Thistledew · 22/10/2015 17:08

I don't know, it seems that the 'sceptical' people are equally resistant to a complex and mathematically possible (if not fully formed or understood) explanation as they are to a 'supernatural' label. Both are just ways of being resistant to explanation that are currently outside the logical comprehension of most people.
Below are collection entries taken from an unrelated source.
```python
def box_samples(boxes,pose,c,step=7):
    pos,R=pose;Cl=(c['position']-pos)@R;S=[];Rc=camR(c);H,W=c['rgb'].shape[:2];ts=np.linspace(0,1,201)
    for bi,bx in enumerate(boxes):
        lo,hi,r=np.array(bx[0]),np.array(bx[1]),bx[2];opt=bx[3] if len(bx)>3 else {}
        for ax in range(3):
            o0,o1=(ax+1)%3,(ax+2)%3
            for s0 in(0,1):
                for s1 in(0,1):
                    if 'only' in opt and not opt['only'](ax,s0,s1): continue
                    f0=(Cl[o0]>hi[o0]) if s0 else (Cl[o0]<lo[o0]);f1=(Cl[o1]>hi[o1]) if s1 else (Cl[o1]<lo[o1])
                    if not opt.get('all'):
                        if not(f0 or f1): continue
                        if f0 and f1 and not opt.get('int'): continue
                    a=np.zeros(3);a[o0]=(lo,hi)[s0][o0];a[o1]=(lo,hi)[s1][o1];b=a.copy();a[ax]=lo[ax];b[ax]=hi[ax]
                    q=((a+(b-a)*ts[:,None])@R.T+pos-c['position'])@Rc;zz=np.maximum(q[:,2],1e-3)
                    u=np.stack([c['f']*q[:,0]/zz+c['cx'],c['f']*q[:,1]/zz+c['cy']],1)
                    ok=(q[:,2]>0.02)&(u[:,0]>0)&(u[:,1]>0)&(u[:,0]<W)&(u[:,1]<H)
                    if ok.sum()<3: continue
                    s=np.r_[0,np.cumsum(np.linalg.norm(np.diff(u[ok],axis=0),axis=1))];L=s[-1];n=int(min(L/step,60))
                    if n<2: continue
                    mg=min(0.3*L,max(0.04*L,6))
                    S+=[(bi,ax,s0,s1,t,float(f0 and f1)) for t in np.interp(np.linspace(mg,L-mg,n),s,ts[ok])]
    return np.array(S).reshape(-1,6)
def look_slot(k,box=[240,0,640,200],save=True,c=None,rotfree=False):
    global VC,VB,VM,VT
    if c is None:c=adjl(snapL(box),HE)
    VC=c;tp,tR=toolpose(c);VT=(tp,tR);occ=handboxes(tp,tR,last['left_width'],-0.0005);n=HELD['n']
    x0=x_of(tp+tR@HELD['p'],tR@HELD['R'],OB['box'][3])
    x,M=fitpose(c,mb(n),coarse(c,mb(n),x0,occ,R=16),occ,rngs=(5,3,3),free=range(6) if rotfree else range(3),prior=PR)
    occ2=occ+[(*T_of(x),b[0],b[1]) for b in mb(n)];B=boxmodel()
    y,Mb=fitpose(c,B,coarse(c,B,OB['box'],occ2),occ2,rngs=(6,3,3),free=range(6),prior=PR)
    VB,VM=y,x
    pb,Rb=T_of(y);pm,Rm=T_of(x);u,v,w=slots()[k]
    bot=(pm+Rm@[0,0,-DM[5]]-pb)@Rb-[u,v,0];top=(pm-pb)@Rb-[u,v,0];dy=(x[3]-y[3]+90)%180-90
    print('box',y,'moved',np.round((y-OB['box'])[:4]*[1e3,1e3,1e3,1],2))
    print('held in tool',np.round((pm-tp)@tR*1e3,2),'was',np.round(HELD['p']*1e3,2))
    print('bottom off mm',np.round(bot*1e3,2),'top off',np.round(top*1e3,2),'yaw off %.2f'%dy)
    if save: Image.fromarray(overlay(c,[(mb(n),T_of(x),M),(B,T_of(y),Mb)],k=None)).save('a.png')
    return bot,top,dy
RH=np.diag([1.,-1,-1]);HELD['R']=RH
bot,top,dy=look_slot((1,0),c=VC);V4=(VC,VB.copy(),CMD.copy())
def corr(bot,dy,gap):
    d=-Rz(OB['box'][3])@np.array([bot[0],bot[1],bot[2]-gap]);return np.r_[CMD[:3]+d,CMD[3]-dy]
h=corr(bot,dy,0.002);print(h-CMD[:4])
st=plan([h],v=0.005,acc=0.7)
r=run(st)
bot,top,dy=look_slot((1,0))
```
I actually see a high degree of arrogance in saying "I can't comprehend any explanation not within my scope of experience, therefore those accounts must be false". Rather than saying "There are so many of those accounts. I cannot discount them all as being dishonestly related. Maybe there is an explanation that I cannot yet comprehend, or which has not yet been discovered".
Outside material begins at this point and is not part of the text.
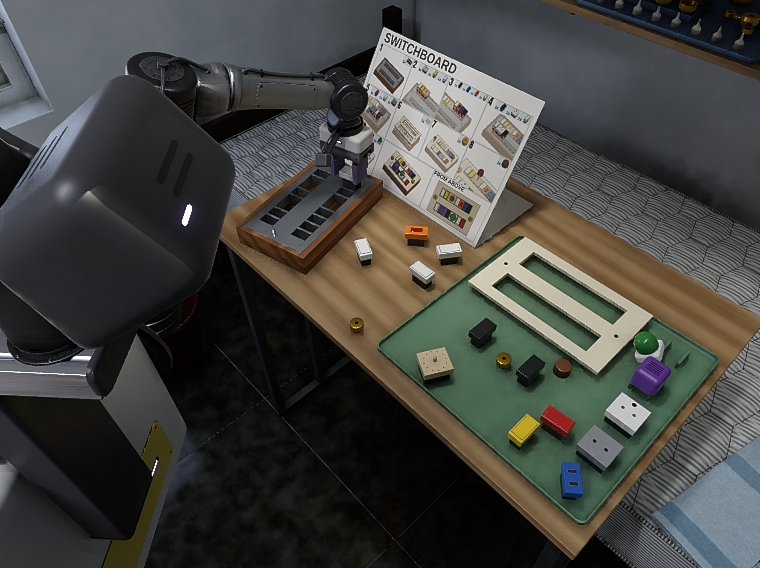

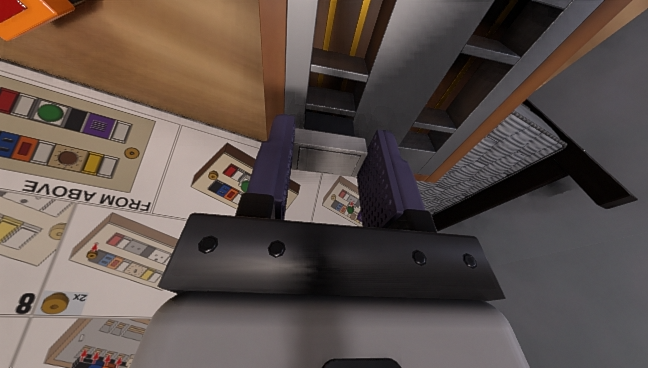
I don't believe in the 'supernatural' as such, other than when it is used as a label, as it has been for a long time, for a phenomenon that is yet to be explained by science.

CactusAnnie · 22/10/2015 17:25

This reply has been deleted

Message withdrawn at poster's request.

MistressMerryWeather · 22/10/2015 17:28

Are you quite alright Annie?

Thistledew · 22/10/2015 17:36

I wondered that too. You do seem rather hysterical- or are you deliberately being snide?

What I am saying, is that I do think there are logical explanations, but that we just don't know the logic yet.

Another example - playing guessing games at Christmas with the family. DH says "This is hard to describe. It's a natural feature". I say "Grand Canyon". Maybe a lucky guess, but the vivid image of it that came into my mind before I said the words exactly matched what DH said he was picturing.

Thistledew · 22/10/2015 17:46

And I also knew the day DH was going to propose. We were on holiday for 10 days and his plan to propose was a complete secret. It was halfway through the holiday and not on a day of any specific significance. It was something about the way he looked at me sometime in the morning that I knew he would ask at some point that day, but he didn't get round to it until after dinner. Our plans were flexible. We were staying with family and went out for a walk that day. We were all tired when we got back so decided on the spur of the moment to go out for dinner. DH says it was only at that point that he decided to ask that day, and took me out for a walk after dinner to do it. I didn't even know he had bought a ring.

CactusAnnie · 22/10/2015 17:51

This reply has been deleted

Message withdrawn at poster's request.

SmillasSenseOfSnow · 22/10/2015 17:57

OBVIOUSLY you don't need to talk about string theory to explain how two spouses think about turning off the video recorder at the same moment. Really, really, really you don't.

I considered invoking Occam's Razor but thought I'd best give up before I'd even started on that one, given how the rest of the thread has gone.